Senior Sports Reporter

HEAD of the national event coaches team for middle and long-distance runners, Benson Chauke, believes with necessary support and exposure, local athletes have the potential to qualify for major competitions.

Chauke was recently appointed head of national event coaches team for middle and long-distance runners.

He will be working with four other coaches — Collen Makaza, Cephas Pasipamire, Zibusiso Nyoni and Cuthbert Nyasango.

They will be in charge of a 15-member team of athletes set to go for a two-week training camp in Vumba this month.

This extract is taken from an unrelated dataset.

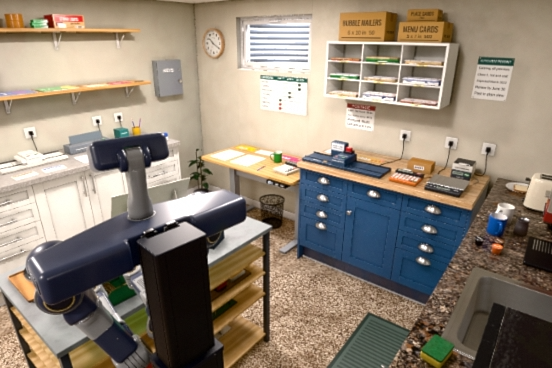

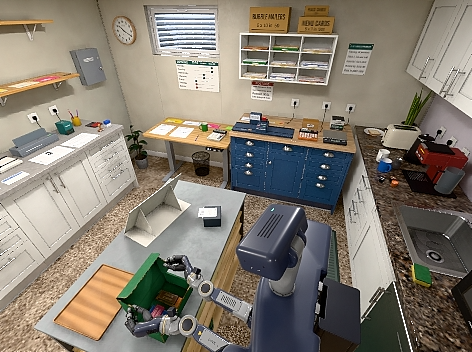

The camp is part of a programme by the National Athletics Association of Zimbabwe to try and assist athletes with the potential to qualify for major events such as the World Athletics Championships and the Olympics.

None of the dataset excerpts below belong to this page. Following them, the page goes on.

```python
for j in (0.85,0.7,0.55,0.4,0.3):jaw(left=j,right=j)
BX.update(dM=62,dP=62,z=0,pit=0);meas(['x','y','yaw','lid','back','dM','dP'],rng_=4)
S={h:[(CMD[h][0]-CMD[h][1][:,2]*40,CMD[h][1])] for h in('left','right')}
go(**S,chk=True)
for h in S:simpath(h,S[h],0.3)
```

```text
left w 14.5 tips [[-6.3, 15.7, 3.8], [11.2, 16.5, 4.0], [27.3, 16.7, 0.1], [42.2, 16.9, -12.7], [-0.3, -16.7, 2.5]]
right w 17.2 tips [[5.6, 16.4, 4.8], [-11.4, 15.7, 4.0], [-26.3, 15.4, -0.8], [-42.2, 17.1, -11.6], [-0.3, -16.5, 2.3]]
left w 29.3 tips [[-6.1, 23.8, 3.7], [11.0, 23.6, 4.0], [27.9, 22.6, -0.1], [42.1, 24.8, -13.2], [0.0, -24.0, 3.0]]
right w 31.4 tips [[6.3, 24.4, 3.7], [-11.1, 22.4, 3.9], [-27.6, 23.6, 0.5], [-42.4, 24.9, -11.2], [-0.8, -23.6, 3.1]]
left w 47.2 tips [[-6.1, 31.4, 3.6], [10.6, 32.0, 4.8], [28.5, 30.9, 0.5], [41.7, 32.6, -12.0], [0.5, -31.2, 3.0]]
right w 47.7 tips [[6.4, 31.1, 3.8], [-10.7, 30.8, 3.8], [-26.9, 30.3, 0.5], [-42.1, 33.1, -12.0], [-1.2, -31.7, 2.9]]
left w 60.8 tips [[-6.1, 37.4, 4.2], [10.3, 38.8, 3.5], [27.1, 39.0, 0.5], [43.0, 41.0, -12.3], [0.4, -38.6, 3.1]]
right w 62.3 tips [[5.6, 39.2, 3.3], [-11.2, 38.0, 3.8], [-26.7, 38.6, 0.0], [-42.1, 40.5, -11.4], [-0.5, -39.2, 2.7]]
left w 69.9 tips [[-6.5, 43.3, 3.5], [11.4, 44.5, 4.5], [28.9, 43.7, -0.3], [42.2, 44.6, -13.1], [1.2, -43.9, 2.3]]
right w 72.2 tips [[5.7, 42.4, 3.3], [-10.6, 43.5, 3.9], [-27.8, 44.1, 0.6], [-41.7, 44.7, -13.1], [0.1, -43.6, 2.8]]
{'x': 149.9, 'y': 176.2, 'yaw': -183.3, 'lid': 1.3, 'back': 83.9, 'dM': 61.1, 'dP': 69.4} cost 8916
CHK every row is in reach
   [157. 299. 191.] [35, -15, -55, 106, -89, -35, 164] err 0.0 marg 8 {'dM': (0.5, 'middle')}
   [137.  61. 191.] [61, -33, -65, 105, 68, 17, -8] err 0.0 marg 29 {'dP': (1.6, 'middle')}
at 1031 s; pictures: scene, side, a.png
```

Zimbabwe usually have marathon runners qualifying for the Olympics but it was a different case for the Tokyo 2020 Games, as local athletes failed to qualify.

The qualifying time was 2 hours 11 minutes 30 seconds for men and 2 hours 29 minutes 30 seconds for women.

These are the same qualifying standards for the forthcoming World Championships in July.

Chauke said the camp is part of a process they are hoping will turn the fortunes for Zimbabwe in the future.

Chauke and Makaza met some of the athletes on Sunday after competing in the Mr Pace Chitungwiza cross-country event.

“We want to come up with people that need to be supported, those that can really make the times, those that wanted for the World Championships qualifiers and those times are pretty fast times.

“We have put in place a training camp where we are going to bring all these people together and take them for competition.

“But we also wanted to hear from the athletes (Sunday), their major concerns, where they are, if they had other plans that they had made prior to the announcement of the camp. That information we hadn’t had a chance to collect from them.

“So yesterday, I was listening to their concerns, challenges, consulting so that they take ownership of this whole project because it’s not a once-off project. It’s going to be, probably, a three-year project and by then we should be getting results,” said Chauke.

Besides, interacting with the athletes, the cross-country event gave them a platform to assess some of them in a competition set-up.